“The Affective Production of “Concern”: Gendered Surveillance and Humanitarianism at the U.S. Northern Border”

This project examines the relationship between law and emotions at the Northern U.S. border, focusing on the affective production of “concern” produced by federally funded and state managed caller hotlines that propose to simultaneously punish unauthorized border crossing and protect the gendered migrant subject from severe forms of human trafficking. Who calls, what kind of information is provided, and whose lives become intentionally or unintentionally marked as objects of a call? While anyone can call a hotline to report suspicion or identify who they perceive to be a trafficked victim, the average caller is not knowledgeable about the complex social, economic, legal and political conditions that impact noncitizen lives.

The project focuses on non-profit organizations and immigration enforcement agencies in Washington State serving the Northern U.S./Canadian border often narrated as the more “friendly” and “cooperative” crossing. Overall, the aim is to theorize the conditions of race and gender that prefigure border surveillance through a critical exploration of affective “concern” which may aid us in understanding militarized humanitarianism in the current moment.

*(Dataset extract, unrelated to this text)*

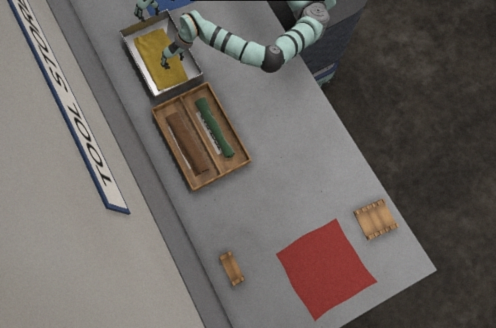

Because hotlines deputize public participation over purported abnormal activity and migrant behaviors, they represent a site where affective expressions of “concern” are seemingly differentiated from “care.” For such reasons, the racial and gendered terms of surveillance must be interrogated between the good or bad immigrant, concern versus care, and the broader context of the caller hotline in relationship to the intersections between policing, campaigns to address human trafficking, and immigration enforcement.

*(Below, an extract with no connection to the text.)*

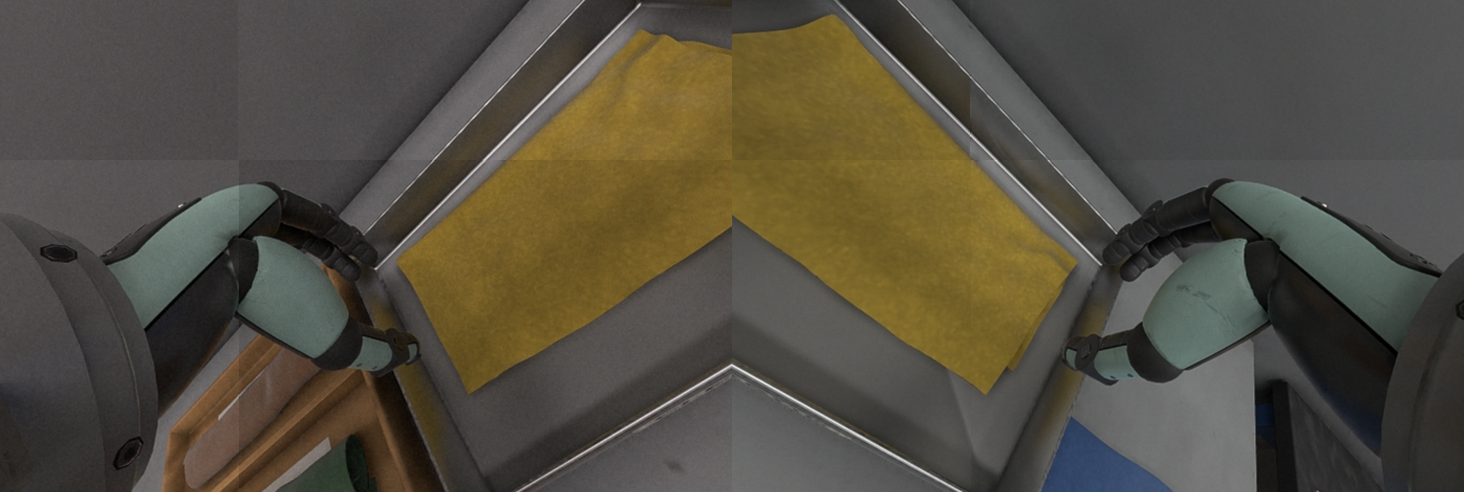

Photo caption: Cars approaching Canada Customs at Surrey, BC in Canada from Blaine, WA in the U.S. Photo by wiki user dherrera_96.


People

Lee Ann Wang

Lee Ann S. Wang is Assistant Professor of Asian American Studies at UCLA. Her book The Violence of Legal Protection: Policing, Immigration Law, and Asian American Women (Duke University Press 2026) is critical theorization of the victim as a legal subject produced by laws designed to rescue undocumented and immigrant survivors from gender and sexual violence through policing and punishment. Wang is a former UC President’s Postdoctoral Fellow (Berkeley School of Law), former Co-Chair of the Critical Ethnic Studies Association Board, and held appointments at the University of Washington Bothell and University of Hawai‘i Mānoa.